Читать книгу Your Body - The Fish That Evolved - Dr. Keith Harrison - Страница 11

On the surface of each red blood cell are molecules called antigens. These are of two types: Type A and Type B. The type we have in our blood is inherited from our parents and this gives us our blood group.

Everyone talks about blood groups using three letters A, B and O. This is the convention, but in reality it is wrong. The ‘O’ here is not the letter O, it is the number zero, used to indicate that the A and B antigens are absent.

In the early history of our species, each blood group gene produced either A or B. If a child inherited an ‘A’ gene from their mother and an ‘A’ gene from their father, they would be blood group A. If they inherited two ‘B’ genes, they would be group B. If they inherited one of each, they would be group AB. However, somewhere in the past, one of these genes mutated in such a way that it failed to produce either antigen. Although this would not appear to have conferred any advantage to its owner, this mutation has now spread throughout the human species until today it is the most common form of the gene. The range of blood groups is now therefore far greater than it used to be.

Today, if we get a gene from each of our parents that creates antigen A, we will still have two A genes (‘AA’) and will be blood group A. On the other hand, if we get a gene from one parent that produces ‘A’ and a gene from the other parent that produces nothing, we will have the genes ‘A0’ (A + zero) but when our blood is tested we will still show a positive test for antigen A and will still be blood group A. There are therefore now two ways of being blood group A (three if you count as different options getting the single A from the mother or getting the single A from the father – ‘AA’, ‘A0’ or ‘0A’). The same applies for blood group B. It is still possible to get an A from one parent and a B from the other, when we will be group AB (now quite rare), but if we get the gene for nothing from one parent and the gene for nothing from the other parent (‘00’) we will produce neither antigen and will be blood group O (which despite its meaning is still pronounced as the letter O, ‘oh’). There is therefore only one way of being group O (by being ‘00’) but this is the most common blood group. This is because most parents who are group A are ‘A0 or 0A’ not ‘AA’ and most who are group B are ‘B0 or 0B’ not ‘BB’, so adding these to the parents who are ‘00’ means genes producing neither antigen are the most common.

The complication caused by this mutated gene is that it is now possible for children to have blood groups quite different from either of their parents. For example, both parents can be group A and the child can be group O,

or one parent can be A and the other B, yet the child can be AB or O.

The child in the last example could also be group A (‘A0’) or group B (‘0B’) but they could never be ‘AA’ or ‘BB’. Which of the possibilities becomes reality is pure chance. It depends which of the mother’s genes occurs in the egg that is fertilised, her A gene or her 0 gene, and which gene occurs in the father’s successful sperm, his B gene or his 0 gene (only one chromosome of each pair goes into an egg or sperm).

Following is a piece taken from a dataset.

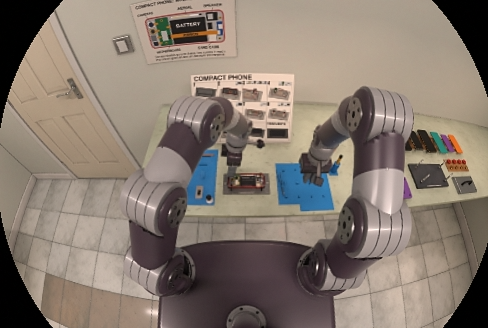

If the parents above had more than one child, the children could also be different from each other.

The percentages of the different blood groups in today’s British population is [with the percentages for the United States in brackets] – Group O: 45% [45%]; Group A: 43 [40]; Group B: 9 [11]; Group AB: 3 [4]. However, both the UK and USA have populations composed mainly of immigrants. (Those people in the UK who complain about immigration undermining traditional Anglo-Saxon culture tend to forget that the Angles and the Saxons were immigrants. Without immigration, there would be no Anglo-Saxon culture. England takes its very name, not from its native peoples but from its immigrants: Angle-land.) In the immigrant populations of the UK and USA, the genes for blood groups will therefore be quite mixed and will not reflect the distribution of blood groups in the original Celtic inhabitants of the British Isles or in the native North Americans.

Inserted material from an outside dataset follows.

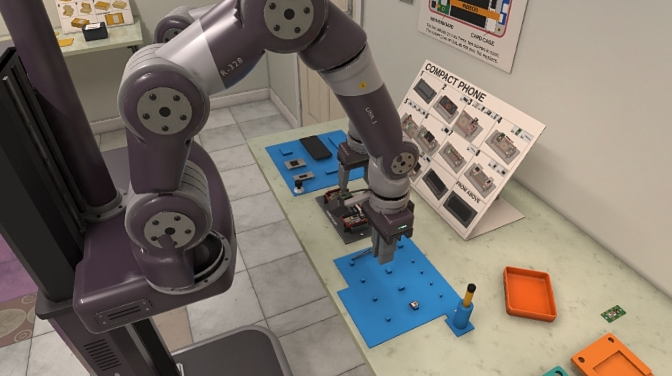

Native North Americans had virtually no blood group B in their original populations and this has led to suggestions that they are all descended from one small group of individuals who migrated to North America from Asia across the Bering Strait at the time of the last Ice Age – a small group who just happened to have no blood group B among their members. This creates a situation like a survivor population (as noted for Northern Elephant Seals earlier) but as in this case the rest of humanity had not become extinct; scientists call this type of bottleneck, where one group descends from a small number of breakaway founders, a ‘founder population’.